= Barry Van Gerbig =

American socialite and businessman

Barend "Barry" van Gerbig (born 1939) is a US millionaire socialite best known as the owner of the National Hockey League's California Seals.

==Early life==
Van Gerbig was born in New York City as the son of attorney Howell Van Gerbig and his wife Dorothy Fell Van Gerbig. He attended Princeton University, graduating in 1961. At Princeton, he played for the school's ice hockey squad as a goaltender. After graduation, he briefly played minor league hockey for the Charlotte Checkers and Des Moines Oak Leafs. Afterward, he worked on Wall Street, owning stock in Union Carbide and Standard Oil of New Jersey.

==Involvement in the NHL==
Van Gerbig was a friend of a number of NHL owners, including Bruce Norris of the Detroit Red Wings, Weston Adams of the Boston Bruins (and his attorney, Charles Mulcahy), and William Jennings of the New York Rangers. Mulcahy had suggested van Gerbig buy into the Bruins' Western Hockey League affiliate, the San Francisco Seals as a way of getting in on a planned expansion of the NHL in 1967.
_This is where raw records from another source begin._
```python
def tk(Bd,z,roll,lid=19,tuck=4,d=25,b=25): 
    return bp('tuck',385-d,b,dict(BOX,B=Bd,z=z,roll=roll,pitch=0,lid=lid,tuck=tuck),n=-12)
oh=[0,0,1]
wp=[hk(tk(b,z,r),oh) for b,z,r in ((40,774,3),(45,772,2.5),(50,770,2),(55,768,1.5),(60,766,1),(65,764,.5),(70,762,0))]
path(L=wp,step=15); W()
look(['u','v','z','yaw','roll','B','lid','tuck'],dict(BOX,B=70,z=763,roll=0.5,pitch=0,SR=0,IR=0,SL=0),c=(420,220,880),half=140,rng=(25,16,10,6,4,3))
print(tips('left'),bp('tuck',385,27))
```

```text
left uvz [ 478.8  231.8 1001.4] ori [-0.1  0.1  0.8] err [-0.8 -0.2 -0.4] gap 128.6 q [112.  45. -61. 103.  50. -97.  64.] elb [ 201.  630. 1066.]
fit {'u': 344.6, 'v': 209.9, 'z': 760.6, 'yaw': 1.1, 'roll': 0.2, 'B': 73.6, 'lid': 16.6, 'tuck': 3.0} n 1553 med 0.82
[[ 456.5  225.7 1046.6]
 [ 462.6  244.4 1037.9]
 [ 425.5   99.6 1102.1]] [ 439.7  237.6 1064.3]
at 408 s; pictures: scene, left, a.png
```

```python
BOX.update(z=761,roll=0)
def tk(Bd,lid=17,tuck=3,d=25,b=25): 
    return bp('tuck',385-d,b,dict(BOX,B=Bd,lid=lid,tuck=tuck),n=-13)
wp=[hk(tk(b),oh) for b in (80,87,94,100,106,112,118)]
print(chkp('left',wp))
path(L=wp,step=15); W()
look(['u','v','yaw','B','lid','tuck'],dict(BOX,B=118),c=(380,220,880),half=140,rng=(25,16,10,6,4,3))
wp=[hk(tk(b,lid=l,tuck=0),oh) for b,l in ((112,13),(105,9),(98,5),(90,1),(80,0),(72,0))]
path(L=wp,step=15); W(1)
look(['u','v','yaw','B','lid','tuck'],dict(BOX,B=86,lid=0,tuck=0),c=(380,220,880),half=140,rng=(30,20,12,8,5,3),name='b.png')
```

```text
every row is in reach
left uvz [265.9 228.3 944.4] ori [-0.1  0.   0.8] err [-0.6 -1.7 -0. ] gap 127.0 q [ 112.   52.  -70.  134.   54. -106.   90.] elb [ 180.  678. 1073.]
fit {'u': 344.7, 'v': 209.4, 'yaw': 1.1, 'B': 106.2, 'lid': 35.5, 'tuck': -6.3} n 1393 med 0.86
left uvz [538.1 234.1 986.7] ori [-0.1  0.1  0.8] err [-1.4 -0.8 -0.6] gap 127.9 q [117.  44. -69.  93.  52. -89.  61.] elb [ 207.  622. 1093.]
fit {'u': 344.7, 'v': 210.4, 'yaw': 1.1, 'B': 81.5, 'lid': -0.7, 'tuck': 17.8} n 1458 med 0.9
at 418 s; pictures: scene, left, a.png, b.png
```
Van Gerbig assembled a group of what would eventually be 52 investors, including singer Bing Crosby (his godfather), San Francisco 49ers quarterback John Brodie, Ice Follies owner Virgil Sherrill and Nelson Doubleday, Jr. After owning the WHL Seals (relocated to Oakland due to arena issues) in 1966–67, the Seals entered the NHL. Due to poor attendance van Gerbig attempted to sell the team three times, including to Labatt Brewing Company, who intended to relocate the team to Vancouver, but that and a subsequent deal with Woolworth's heirs Northrup and Seymour Knox were rejected by the NHL. A third sale to Trans National Communications did go through in 1969, but when they missed a payment to van Gerbig, fell into default, with the Seals reverting to van Gerbig. In the end, van Gerbig sold the team to Charlie O. Finley in 1970.

==Personal life==
In 1961, Van Gerbig married Lois Hochschwender. The marriage ended in divorce. Van Gerbig married Victoria Susan Fairbanks, daughter of Douglas Fairbanks, Jr in 1965. They had two children, Barry and Elizabeth (born 1966 and 1968, respectively). He and Victoria divorced in 1977. He has residences on Long Island and West Palm Beach. In 2008, he married Virginia Eriksson, and became step father to 3 children, Amber, Kirsten, and Christian Eriksson.